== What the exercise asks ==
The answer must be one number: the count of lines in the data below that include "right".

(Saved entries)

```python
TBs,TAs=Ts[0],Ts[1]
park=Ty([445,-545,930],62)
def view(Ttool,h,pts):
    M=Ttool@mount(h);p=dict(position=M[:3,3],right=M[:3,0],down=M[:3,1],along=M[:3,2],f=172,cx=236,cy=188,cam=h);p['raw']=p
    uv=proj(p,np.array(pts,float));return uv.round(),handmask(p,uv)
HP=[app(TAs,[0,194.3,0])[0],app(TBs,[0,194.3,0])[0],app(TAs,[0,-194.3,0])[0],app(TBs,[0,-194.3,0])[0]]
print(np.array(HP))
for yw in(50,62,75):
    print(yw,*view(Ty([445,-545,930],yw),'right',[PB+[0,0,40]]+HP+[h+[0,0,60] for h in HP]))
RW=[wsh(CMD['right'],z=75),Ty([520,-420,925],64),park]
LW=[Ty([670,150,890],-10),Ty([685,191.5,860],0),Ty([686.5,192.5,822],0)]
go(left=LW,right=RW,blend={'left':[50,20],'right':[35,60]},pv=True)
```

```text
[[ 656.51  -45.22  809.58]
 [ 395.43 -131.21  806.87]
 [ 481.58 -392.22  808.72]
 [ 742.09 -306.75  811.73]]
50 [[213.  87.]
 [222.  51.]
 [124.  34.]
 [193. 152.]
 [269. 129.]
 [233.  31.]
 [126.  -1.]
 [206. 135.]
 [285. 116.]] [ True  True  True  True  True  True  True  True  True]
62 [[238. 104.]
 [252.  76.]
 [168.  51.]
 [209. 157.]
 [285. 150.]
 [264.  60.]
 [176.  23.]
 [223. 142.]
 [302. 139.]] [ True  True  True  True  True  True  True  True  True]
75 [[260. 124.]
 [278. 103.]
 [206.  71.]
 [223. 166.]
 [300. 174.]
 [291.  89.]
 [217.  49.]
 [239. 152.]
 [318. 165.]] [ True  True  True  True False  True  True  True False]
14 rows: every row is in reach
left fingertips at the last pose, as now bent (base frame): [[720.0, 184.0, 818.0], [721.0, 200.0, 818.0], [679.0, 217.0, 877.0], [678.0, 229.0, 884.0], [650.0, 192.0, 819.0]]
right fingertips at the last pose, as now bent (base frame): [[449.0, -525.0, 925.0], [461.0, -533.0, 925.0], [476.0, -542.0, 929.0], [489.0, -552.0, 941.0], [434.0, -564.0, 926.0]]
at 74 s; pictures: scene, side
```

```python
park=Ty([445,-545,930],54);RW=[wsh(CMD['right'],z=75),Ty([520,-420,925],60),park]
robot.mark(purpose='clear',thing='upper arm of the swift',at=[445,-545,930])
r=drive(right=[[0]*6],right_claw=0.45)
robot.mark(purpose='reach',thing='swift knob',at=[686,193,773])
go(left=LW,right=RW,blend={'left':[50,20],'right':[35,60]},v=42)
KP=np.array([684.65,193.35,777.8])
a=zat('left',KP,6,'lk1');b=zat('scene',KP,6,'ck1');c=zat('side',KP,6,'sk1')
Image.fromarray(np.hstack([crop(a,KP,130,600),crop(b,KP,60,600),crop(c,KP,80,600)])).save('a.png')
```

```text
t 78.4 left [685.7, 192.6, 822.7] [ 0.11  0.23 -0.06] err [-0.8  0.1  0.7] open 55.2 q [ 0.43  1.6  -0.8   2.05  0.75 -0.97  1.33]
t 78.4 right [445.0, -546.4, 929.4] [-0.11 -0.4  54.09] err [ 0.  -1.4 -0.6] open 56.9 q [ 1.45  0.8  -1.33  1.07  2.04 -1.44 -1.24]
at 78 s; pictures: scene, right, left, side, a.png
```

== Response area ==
10